“Ogni nuova scoperta delle scienze della natura, fa aumentare il campo di quello che non può più essere chiamato vita. In questo modo, il progetto della biologia, le scienze del vivente, può essere enunciato in modo molto semplice: evidenziare tutto quello che nel vivente non è la vita e, al limite, estremizzando, dimostrare che il vivente non è la vita.
Le scienze allontanano sempre di più da noi il campo della vita come fenomeno, tendono a dimostrare che la vita non potrebbe essere un fenomeno, che la vita non potrebbe essere oggettivizzabile, che la vita non potrebbe essere oggetto di scienza, che la vita non potrebbe essere vista. Ma ciò che non può essere visto, può esistere? Questa è la domanda che l’uomo contemporaneo si pone con angoscia, senza osare confessarsela. In altre parole, è un morto? La ricerca scientifica è forse la ricerca allucinata, da parte dell’uomo contemporaneo, della prova che sarebbe l’uomo un morto in un mondo morto?”Lo schema pervasivo di cui consciamente o inconsciamente siamo oggetto, è proprio quello della riduzione a macchinario, meraviglioso e complesso quanto si vuole, ma pur sempre nulla più che meccanismo. D’altronde se la vita non si sa più dove è e tutto è ridotto ad “oggetto” è altrettanto facile manipolarlo ed usarlo. L’alternativa al più si pone tra lo sfruttare o l’essere sfruttati, ultimamente in balia del potere di turno.Una seconda provocazione Lafforgue la suggerisce riferendosi alla progressiva automatizzazione di molti aspetti pratici della vita e del lavoro: “Ogni volta che un’azione umana viene sostituita da un dispositivo automatico o da un automatismo possiamo chiederci se la tecnica inserisce la morte laddove vi era la vita oppure se la tecnica evidenzia che la vita non era là dove noi credevamo o facevamo finta che vi fosse. Comunque sia, le tecniche spostano il campo della vita come azione: sembra che la vita come azione non abbia più alcun santuario, che sia dunque obbligata a spostarsi incessantemente.”

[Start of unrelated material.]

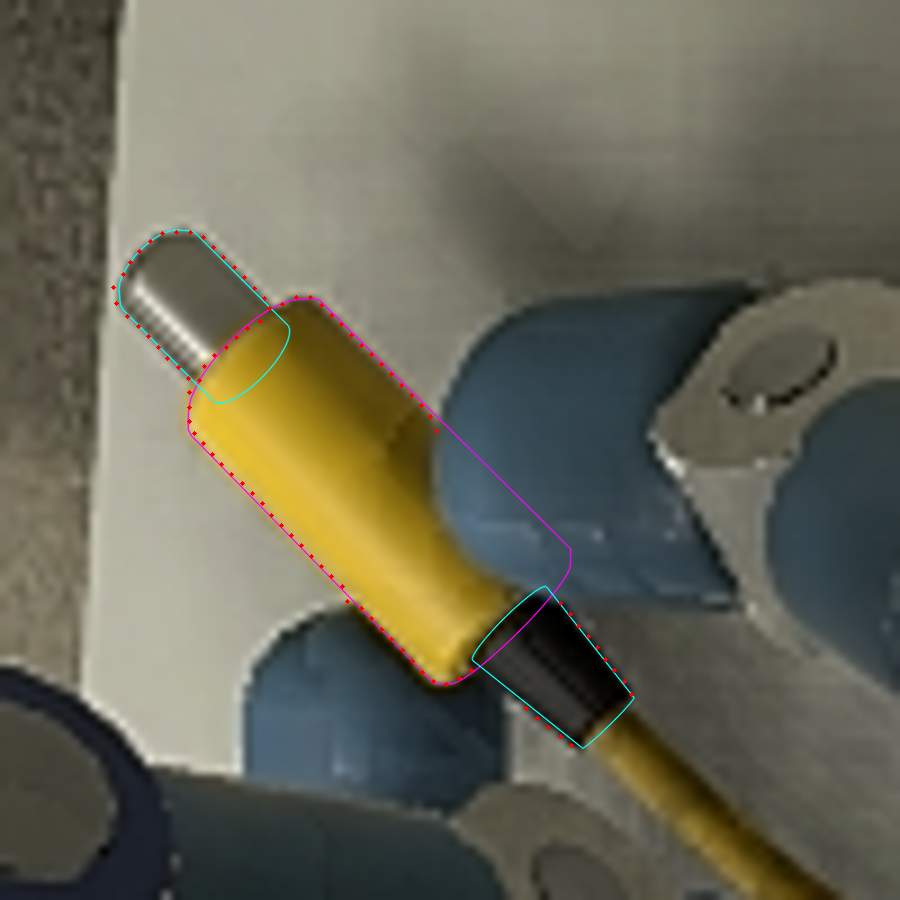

È dunque la scienza nemica della vita? O forse la scienza, strumento della ragione e della umana curiosità semplicemente evidenzia inesorabilmente il limite della propria azione, occasione di conoscenza ma non di salvezza? Di potere sulla realtà, ma non di liberazione? Quale costrutto possiamo trarre dall’impresa scientifica che non sia relegabile in un avanzamento della tecnica o della “tecno-scienza” (e quindi in una retrocessione della vita)?
Eppure il quotidiano di chi si occupa di scienza riserva talvolta l’occasione di sorprendere un segno, una circostanza, una scoperta che inequivocabilmente indica come la ricerca scientifica sia un’avventura integralmente umana non coercibile nello schema del puro utilitarismo, così come non lo è il soggetto che tale avventura la vive senza censura.
Accanto a molti esempi reperibili tra le pagine lasciateci da illustri scienziati, uno piccolo ma significativo l’abbiamo avuto nel realizzare la mostra LA LUCE, GLI OCCHI, IL SIGNIFICATO, e nel dialogo con le migliaia di persone che l’hanno visitata al Meeting di Rimini. E’ stato affascinante scoprire come il “vedere” non sia solamente l’esito di passaggi biologici e chimici complicatissimi bensì come al fondo questa esperienza, nella sua totalità, sia qualcosa di estremamente e totalmente personale.
È stata una scoperta nella scoperta: non solo che non siamo riducibili a pura biochimica, ma ancor più che è possibile studiare la realtà senza paura di rimanere delusi dai meccanismi che la compongono.